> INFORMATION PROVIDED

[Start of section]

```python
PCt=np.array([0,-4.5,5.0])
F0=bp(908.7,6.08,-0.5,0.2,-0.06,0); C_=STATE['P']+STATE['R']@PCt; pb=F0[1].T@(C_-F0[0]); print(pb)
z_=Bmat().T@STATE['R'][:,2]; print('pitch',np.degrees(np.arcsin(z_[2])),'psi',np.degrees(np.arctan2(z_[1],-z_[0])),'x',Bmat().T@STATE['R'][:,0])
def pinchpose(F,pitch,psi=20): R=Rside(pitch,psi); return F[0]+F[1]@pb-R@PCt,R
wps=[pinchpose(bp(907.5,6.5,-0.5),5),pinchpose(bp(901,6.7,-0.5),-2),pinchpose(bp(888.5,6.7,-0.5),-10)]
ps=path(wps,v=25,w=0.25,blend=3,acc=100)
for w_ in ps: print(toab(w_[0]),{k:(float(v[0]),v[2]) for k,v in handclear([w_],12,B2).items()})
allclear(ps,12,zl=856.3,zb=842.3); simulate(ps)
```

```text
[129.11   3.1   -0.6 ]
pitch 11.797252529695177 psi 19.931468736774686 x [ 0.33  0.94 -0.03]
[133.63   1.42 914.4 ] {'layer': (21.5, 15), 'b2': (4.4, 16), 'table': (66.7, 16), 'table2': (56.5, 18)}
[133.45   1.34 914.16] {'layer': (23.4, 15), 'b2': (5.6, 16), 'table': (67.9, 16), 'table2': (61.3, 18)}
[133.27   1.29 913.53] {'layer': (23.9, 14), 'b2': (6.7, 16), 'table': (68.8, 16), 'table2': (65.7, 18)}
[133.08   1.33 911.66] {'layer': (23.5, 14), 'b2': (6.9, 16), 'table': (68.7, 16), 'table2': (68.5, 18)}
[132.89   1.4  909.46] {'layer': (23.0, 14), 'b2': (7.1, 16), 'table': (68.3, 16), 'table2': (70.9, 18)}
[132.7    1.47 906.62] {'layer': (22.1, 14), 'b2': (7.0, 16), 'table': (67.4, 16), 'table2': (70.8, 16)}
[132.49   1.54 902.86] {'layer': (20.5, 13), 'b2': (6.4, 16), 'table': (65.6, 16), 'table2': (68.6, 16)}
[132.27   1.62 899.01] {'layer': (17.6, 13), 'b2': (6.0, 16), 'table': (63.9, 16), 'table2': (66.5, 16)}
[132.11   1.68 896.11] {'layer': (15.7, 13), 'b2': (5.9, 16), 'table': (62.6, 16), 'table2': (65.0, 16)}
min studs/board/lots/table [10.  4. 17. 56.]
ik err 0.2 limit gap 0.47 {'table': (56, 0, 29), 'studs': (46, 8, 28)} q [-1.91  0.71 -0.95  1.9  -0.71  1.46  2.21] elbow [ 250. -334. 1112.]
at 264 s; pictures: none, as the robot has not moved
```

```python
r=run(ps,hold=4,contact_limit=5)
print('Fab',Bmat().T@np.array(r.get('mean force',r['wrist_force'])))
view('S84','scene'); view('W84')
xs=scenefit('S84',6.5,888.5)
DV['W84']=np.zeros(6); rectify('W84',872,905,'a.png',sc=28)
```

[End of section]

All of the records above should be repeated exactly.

```python
PCt=np.array([0,-4.5,5.0])
F0=bp(908.7,6.08,-0.5,0.2,-0.06,0); C_=STATE['P']+STATE['R']@PCt; pb=F0[1].T@(C_-F0[0]); print(pb)
z_=Bmat().T@STATE['R'][:,2]; print('pitch',np.degrees(np.arcsin(z_[2])),'psi',np.degrees(np.arctan2(z_[1],-z_[0])),'x',Bmat().T@STATE['R'][:,0])
def pinchpose(F,pitch,psi=20): R=Rside(pitch,psi); return F[0]+F[1]@pb-R@PCt,R
wps=[pinchpose(bp(907.5,6.5,-0.5),5),pinchpose(bp(901,6.7,-0.5),-2),pinchpose(bp(888.5,6.7,-0.5),-10)]
ps=path(wps,v=25,w=0.25,blend=3,acc=100)
for w_ in ps: print(toab(w_[0]),{k:(float(v[0]),v[2]) for k,v in handclear([w_],12,B2).items()})
allclear(ps,12,zl=856.3,zb=842.3); simulate(ps)
```

```text
[129.11   3.1   -0.6 ]
pitch 11.797252529695177 psi 19.931468736774686 x [ 0.33  0.94 -0.03]
[133.63   1.42 914.4 ] {'layer': (21.5, 15), 'b2': (4.4, 16), 'table': (66.7, 16), 'table2': (56.5, 18)}
[133.45   1.34 914.16] {'layer': (23.4, 15), 'b2': (5.6, 16), 'table': (67.9, 16), 'table2': (61.3, 18)}
[133.27   1.29 913.53] {'layer': (23.9, 14), 'b2': (6.7, 16), 'table': (68.8, 16), 'table2': (65.7, 18)}
[133.08   1.33 911.66] {'layer': (23.5, 14), 'b2': (6.9, 16), 'table': (68.7, 16), 'table2': (68.5, 18)}
[132.89   1.4  909.46] {'layer': (23.0, 14), 'b2': (7.1, 16), 'table': (68.3, 16), 'table2': (70.9, 18)}
[132.7    1.47 906.62] {'layer': (22.1, 14), 'b2': (7.0, 16), 'table': (67.4, 16), 'table2': (70.8, 16)}
[132.49   1.54 902.86] {'layer': (20.5, 13), 'b2': (6.4, 16), 'table': (65.6, 16), 'table2': (68.6, 16)}
[132.27   1.62 899.01] {'layer': (17.6, 13), 'b2': (6.0, 16), 'table': (63.9, 16), 'table2': (66.5, 16)}
[132.11   1.68 896.11] {'layer': (15.7, 13), 'b2': (5.9, 16), 'table': (62.6, 16), 'table2': (65.0, 16)}
min studs/board/lots/table [10.  4. 17. 56.]
ik err 0.2 limit gap 0.47 {'table': (56, 0, 29), 'studs': (46, 8, 28)} q [-1.91  0.71 -0.95  1.9  -0.71  1.46  2.21] elbow [ 250. -334. 1112.]
at 264 s; pictures: none, as the robot has not moved
```

```python
r=run(ps,hold=4,contact_limit=5)
print('Fab',Bmat().T@np.array(r.get('mean force',r['wrist_force'])))
view('S84','scene'); view('W84')
xs=scenefit('S84',6.5,888.5)
DV['W84']=np.zeros(6); rectify('W84',872,905,'a.png',sc=28)
```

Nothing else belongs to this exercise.